Intenté con premura recalibrar mi cerebro lejos de la llamada evangélica que estaba escuchando de mi Maestro. Fracasé. Mi plétora de excusas me parecía válida. La jubilación apareció en la esquina cuando la vejez golpeó la puerta de mi cuerpo. Sin embargo, las palabras del sermón del Dr. Hawkins se arraigaron permanentemente en mi corazón: “Sal de tu zona de confort. Comparte el evangelio con aquellos que no han escuchado.”
Acurrucarme en mi zona de confort parecía satisfactorio para una mujer que ahora tiene el pelo blanco. Me encantaba enseñar la Biblia a los niños en la iglesia, pero la mayoría de mis alumnos venían de hogares donde se les había enseñado el Evangelio. Ahora adolescentes y niños que nunca habían escuchado el evangelio tiraban de las cuerdas de mi corazón.
Cuando pasé por los apartamentos destartalados cerca de mi casa en Dallas, me pregunté cuántos de los jóvenes que residían allí no tenían ni idea de la verdad acerca de nuestro Salvador. Después de luchar con almohada y conciencia varias noches, me rendí, catapultándome a los aspectos desconocidos del ministerio en los apartamentos.
En mi primer intento, solo habíamos cinco niños y yo debajo de un árbol — con el Espíritu Santo del Dios vivo. Antes de darme cuenta, veinte jóvenes vinieron a nuestro club bíblico. Un día decidí repartir invitaciones para el siguiente sábado a un club bíblico, con hot dogs y todos los adornos. Cuestioné mi cordura mientras repartía los volantes durante el calor del verano. Junio nos había presentado una temperatura a grados superiores a cien. Con el sudor que goteaba de mi frente y algunas invitaciones que me quedaban, decidí subir las escaleras donde creía que podrían vivir más estudiantes.
Cuando mis pies cansados llegaron a la cima, una mujer salió a mi encuentro. Estaba vestida con una larga prenda amarilla acentuada por un diseño geométrico negro. La encantadora dama comenzó a hablarme en un idioma que no entendía. A su vez, hablé con ella con mi acento tejano, que le era extraño. Abrió la puerta de su apartamento y me indicó que entrara. El aire fresco me dio la bienvenida. Esta mujer me regaló un vaso lleno de agua helada. Me lo tomé de un trago.
A continuación, esta señora me tomó de la mano y me llevó a la pared de su sala de estar. Noté un calendario colgado allí que mostraba una gran imagen de Jesús en la cruz. Mientras me honraba con su sonrisa entrañable, señaló a Jesús y luego a su corazón. Ella repitió la acción. Luego señalé a Jesús en el calendario y a mi corazón dos veces.
Nos abrazamos Aquí estábamos, dos extrañas que no entendían las palabras que cada una hablaba y, sin embargo, compartimos un vínculo en nuestro amor por Jesús. Dejé su apartamento satisfecha con el agua fría que me dio y el mudo testimonio de su creencia en nuestro Salvador.
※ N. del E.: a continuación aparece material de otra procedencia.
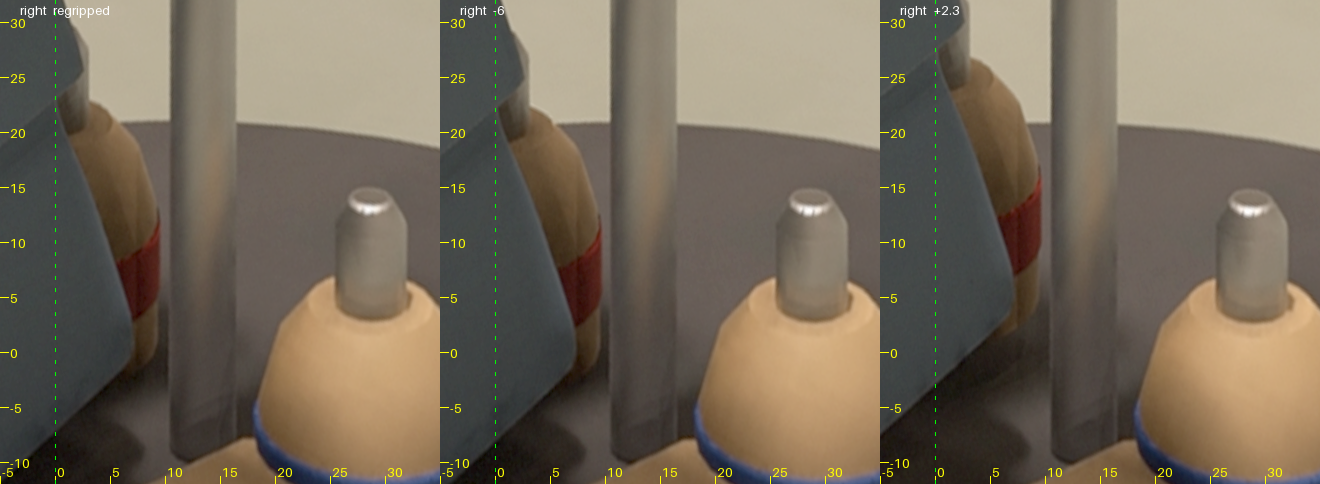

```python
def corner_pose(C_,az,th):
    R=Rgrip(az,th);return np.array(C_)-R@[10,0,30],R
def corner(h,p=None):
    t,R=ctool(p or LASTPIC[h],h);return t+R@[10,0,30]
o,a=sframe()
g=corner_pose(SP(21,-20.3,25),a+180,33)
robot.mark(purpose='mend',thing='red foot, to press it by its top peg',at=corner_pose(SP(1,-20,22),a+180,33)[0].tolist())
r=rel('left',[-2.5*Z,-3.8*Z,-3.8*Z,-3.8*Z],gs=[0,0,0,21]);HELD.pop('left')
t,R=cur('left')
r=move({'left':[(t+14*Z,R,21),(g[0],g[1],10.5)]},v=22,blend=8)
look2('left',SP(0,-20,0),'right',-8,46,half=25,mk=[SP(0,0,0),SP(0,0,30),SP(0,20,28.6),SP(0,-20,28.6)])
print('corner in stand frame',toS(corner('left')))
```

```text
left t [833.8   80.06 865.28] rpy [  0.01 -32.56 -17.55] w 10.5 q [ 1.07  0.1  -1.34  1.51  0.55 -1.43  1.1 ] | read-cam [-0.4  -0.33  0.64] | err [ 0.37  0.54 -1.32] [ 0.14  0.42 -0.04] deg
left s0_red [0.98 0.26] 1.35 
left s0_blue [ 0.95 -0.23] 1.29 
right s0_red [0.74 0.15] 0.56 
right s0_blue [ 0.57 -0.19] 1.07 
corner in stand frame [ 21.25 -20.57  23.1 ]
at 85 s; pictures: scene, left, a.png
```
Hasta el día de hoy, los recuerdos de mi encuentro con esta creyente aún bendicen mi corazón. Luego me enteraría que ella y su familia habían escapado de un país donde los cristianos eran perseguidos. Sus hijos, que son creyentes fuertes, se convirtieron en estudiantes fieles en nuestro club de la Biblia y ayudantes en el trabajo. Como resultado, el Señor conquistó a cien niños y adolescentes en el complejo de apartamentos hacia Su reino cuando nacieron de nuevo.
Agradezco a Jesús por mi cita divina con una mujer que era una extraña para mí. Aprendí que los extraños se unen cuando tienen el Espíritu Santo en sus corazones.